1980

Retour au Père d'Alzon

Le P. Hervé STEPHAN, né en 1925, a été supérieur général de 1975 à 1987, années certainement agitées mais tout aussi fécondes, avec la célébration du centenaire de la mort de notre fondateur, la réception de la nouvelle REGLE DE VIE, le dynamisme des communautés dans l'hémisphère Sud.

1. La mort du père

J'ai bien connu un garçon de 6 ans. A ses yeux, son père était l'homme le plus fort du monde. Jusqu'au jour où, devant sa maison, les hommes du quartier ont organisé un concours d'haltérophilie de campagne avec des essieux de charrette.

Ce jour-là, il a vu que son père n'était même pas l'homme le plus fort du quartier. Tristesse. Déception. Longue réflexion . Première mort du père. Il y en eût d'autres.

Plus tard et lentement, il s'est remis à estimer et à aimer son père comme le meilleur, tout simplement pour ce qu'il était.

C'est une expérience semblable que semblerait vivre l'Assomption à l'égard de son fondateur. Nos anciens, au noviciat en particulier, dans leur dévotion filiale, nous ont présenté le P. d'Alzon comme le grand homme, le prophète, presque l'unique de son siècle.

Puis l'étude de l'histoire du XIXe siècle, les comparaisons, et peut-être Vatican II qui a relégué très loin dans le passé les thèmes d'avant …, nous ont rendus iconoclastes et quelque peu intolérants. Le P. d'Alzon a été descendu de son, piédestal …

Alors connaîtrions-nous une période de déception ? Aurions-nous du mal à regarder l'homme que fut le P. d'Alzon avec les yeux libres du fils ? A l'estimer et à l'aimer pour ce qu'il est en lui-même et pour nous ?

Depuis trois ans je le fréquente régulièrement, en tout cas bien plus que par le passé. Et à mes yeux il est redevenu lui-même. Non pas l'homme le plus grand du 19è siècle, mais celui qui est simplement mon père et pour qui j'éprouve admiration et tendresse. J'ai expérimenté qu'à travers des mots et des phrases parfois étranges, on peut entendre la voix d'un ami et d'un maître spirituel qui garde toute sa puissance d'appel.

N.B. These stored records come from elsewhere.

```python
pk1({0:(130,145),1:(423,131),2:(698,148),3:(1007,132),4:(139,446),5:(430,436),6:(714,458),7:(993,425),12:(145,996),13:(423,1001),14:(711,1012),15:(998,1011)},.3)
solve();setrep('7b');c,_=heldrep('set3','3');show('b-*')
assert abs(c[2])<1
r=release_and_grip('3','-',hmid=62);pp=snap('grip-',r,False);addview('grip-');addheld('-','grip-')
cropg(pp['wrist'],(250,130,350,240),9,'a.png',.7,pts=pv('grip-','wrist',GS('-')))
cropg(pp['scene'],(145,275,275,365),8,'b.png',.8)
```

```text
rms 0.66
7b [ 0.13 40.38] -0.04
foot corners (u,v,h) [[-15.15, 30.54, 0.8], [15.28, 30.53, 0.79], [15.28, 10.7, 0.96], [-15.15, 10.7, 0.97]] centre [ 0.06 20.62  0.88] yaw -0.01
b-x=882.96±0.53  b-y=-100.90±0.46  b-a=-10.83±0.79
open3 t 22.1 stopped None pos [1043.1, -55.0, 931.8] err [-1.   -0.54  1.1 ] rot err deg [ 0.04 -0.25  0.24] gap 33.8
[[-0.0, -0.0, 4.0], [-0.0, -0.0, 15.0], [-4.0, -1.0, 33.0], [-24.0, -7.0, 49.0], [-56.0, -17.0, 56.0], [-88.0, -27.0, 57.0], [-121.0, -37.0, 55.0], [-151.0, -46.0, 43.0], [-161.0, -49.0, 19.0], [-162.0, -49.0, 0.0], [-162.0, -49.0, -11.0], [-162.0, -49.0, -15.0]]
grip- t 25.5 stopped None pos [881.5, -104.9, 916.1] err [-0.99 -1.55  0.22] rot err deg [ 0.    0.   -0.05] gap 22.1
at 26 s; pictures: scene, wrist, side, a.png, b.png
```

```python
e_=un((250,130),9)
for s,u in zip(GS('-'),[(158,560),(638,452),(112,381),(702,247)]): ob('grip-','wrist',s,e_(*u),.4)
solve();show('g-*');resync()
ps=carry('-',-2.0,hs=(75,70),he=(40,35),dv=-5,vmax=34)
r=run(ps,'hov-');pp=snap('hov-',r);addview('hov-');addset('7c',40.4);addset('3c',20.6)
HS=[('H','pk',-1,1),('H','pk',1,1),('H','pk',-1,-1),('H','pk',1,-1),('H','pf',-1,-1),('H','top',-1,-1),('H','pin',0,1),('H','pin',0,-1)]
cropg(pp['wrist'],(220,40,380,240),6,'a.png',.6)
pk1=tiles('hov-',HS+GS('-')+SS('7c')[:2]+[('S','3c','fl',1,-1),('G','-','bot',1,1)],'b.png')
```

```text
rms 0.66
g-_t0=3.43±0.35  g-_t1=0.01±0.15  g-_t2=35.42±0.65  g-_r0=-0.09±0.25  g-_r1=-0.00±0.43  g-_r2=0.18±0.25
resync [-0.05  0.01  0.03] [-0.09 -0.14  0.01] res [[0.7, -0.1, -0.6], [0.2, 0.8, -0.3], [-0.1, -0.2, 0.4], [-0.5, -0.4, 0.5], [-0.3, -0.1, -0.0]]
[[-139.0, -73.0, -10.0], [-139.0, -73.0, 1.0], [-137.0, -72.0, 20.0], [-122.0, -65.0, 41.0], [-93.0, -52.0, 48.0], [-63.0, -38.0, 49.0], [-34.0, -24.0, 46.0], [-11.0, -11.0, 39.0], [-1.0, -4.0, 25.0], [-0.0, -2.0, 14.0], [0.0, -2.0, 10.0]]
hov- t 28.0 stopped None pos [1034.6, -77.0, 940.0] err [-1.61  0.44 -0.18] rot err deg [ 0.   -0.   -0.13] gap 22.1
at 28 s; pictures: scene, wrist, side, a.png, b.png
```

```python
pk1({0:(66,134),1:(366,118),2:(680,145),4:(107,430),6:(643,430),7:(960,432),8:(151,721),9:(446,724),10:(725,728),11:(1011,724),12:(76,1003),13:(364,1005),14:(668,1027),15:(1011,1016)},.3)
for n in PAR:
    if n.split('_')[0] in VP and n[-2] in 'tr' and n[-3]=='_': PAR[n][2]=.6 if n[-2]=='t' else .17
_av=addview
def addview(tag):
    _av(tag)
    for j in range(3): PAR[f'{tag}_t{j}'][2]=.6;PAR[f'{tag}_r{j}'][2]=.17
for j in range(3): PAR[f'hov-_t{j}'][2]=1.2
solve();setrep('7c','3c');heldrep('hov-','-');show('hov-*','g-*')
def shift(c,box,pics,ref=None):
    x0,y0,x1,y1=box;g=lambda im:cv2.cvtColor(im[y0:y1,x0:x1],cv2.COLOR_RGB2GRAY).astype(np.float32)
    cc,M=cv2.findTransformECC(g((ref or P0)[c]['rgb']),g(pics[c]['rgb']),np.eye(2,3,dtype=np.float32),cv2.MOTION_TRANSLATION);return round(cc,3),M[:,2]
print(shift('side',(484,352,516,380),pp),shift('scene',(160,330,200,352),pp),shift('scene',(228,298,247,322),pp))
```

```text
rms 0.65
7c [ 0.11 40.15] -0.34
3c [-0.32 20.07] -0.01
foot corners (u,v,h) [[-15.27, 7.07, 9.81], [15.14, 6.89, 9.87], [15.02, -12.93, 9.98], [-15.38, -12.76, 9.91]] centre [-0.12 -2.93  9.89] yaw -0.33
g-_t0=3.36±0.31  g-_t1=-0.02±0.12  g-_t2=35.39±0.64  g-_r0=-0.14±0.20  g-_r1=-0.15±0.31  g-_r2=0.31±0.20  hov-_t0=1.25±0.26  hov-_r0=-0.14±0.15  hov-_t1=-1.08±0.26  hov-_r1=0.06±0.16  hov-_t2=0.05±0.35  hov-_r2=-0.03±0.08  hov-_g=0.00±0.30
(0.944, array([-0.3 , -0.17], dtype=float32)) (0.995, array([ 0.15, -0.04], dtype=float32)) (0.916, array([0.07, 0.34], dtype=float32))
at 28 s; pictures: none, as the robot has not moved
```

2. L'Assomption et son fondateur

L'Assomption n'a qu'un père, un fondateur. A le refuser, elle risque de se donner, au gré des modes, inconsciemment ou non, une suite de pères qui ne font que " passer à la maison " sans rien y laisser de durable.

Le retour au fondateur ne veut pas dire répétition ou copiage. L'Assomption ne sort pas d'un ordinateur à partir d'une carte perforée par le charisme du P. d'Alzon. Ce n'est pas du tout dans son style à lui qui a su choisir et libérer des hommes aussi divers que Picard, Pernet, V.P. Bailly. " Je respecte l'initiative de chacun en ce sens que les aptitudes sont diverses et qu'il y aurait péril à trop écraser sous le poids d'une uniformité absolue ". (E.d'Alzon). " Le P. d'Alzon donne rarement des ordres, il donne une direction ". (P. Picard)

Dans le retour vers sa source, l'Assomption trouve sa raison d'être, recrée son unité, et se donne la force de cohésion nécessaire pour vivre et servir. Une Congrégation sans mémoire se disperse et s'émiette en parcelles sans avenir.

L'homme libre sait dire oui à son passé. Recommencer à zéro, c'est se fuir soi-même. On ne recommence pas sa vie, on la continue. Ceci qui est vrai pour le destin d'un homme, l'est tout autant pour l'Assomption.

L'Assomption ne peut se renouveler en ne regardant que vers son passé. Ni non plus en ne regardant que le présent. Les deux regards sont nécessaires.

" Par ce qu'a fait l'Assomption, vous avez vu que avec la grâce de Dieu, elle peut faire plus encore. Vos frères aînés vous ont donné l'exemple, à vous de le suivre. Marchez sur leur trace et devancez-les ".(E. d'Alzon aux jeunes religieux de 1873).